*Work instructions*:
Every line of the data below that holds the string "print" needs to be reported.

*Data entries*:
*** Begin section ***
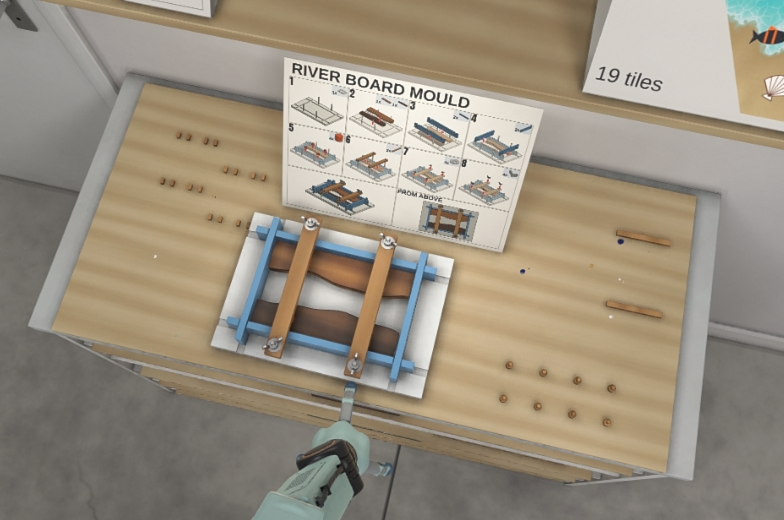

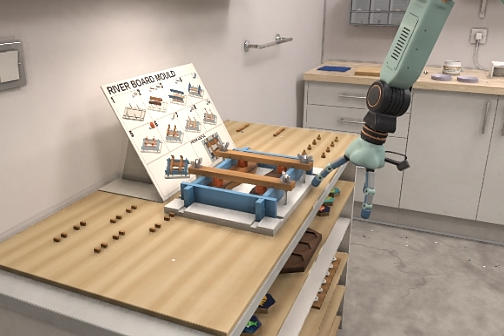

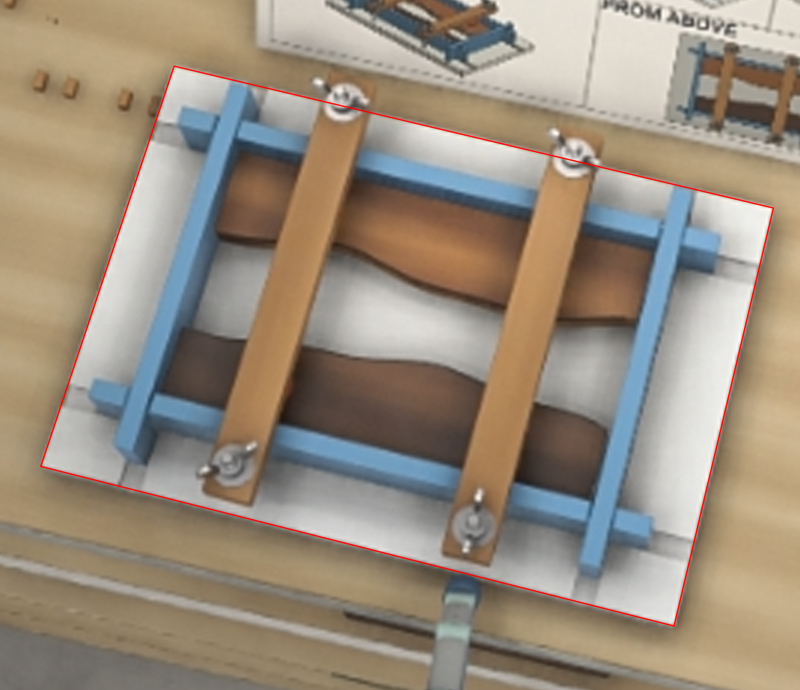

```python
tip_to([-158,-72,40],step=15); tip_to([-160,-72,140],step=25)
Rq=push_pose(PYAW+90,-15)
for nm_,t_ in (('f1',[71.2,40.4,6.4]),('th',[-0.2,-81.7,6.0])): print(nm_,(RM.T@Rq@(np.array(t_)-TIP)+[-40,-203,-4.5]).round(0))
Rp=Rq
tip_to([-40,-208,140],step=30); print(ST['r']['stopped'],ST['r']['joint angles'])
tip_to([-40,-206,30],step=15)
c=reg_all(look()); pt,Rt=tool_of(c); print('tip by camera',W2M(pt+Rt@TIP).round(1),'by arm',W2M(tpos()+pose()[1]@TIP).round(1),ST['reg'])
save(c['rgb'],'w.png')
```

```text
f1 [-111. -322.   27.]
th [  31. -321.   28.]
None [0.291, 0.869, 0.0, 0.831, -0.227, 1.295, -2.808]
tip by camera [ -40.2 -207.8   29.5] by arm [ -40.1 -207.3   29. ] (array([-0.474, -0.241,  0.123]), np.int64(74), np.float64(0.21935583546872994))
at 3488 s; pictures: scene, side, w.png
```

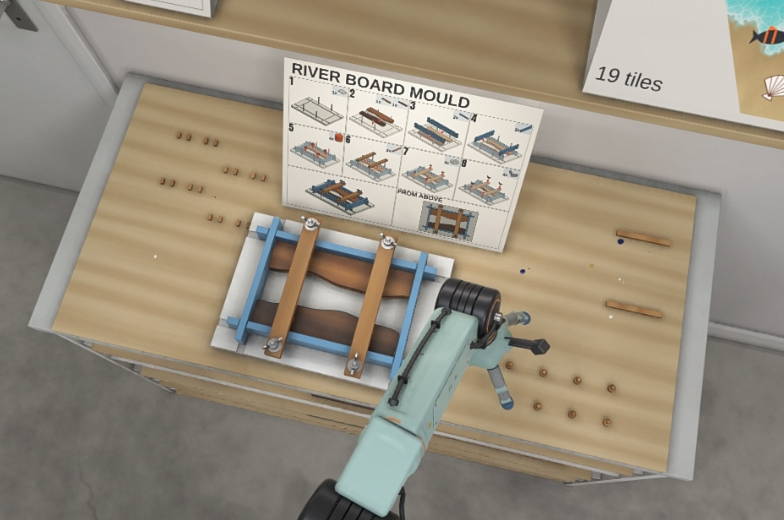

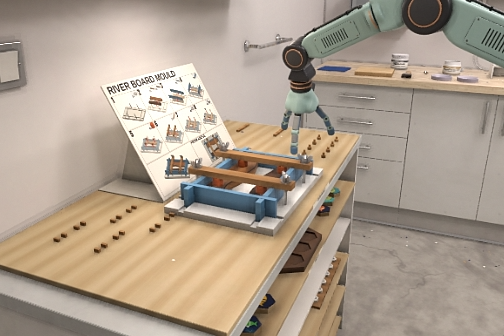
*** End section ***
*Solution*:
for nm_,t_ in (('f1',[71.2,40.4,6.4]),('th',[-0.2,-81.7,6.0])): print(nm_,(RM.T@Rq@(np.array(t_)-TIP)+[-40,-203,-4.5]).round(0))
tip_to([-40,-208,140],step=30); print(ST['r']['stopped'],ST['r']['joint angles'])
c=reg_all(look()); pt,Rt=tool_of(c); print('tip by camera',W2M(pt+Rt@TIP).round(1),'by arm',W2M(tpos()+pose()[1]@TIP).round(1),ST['reg'])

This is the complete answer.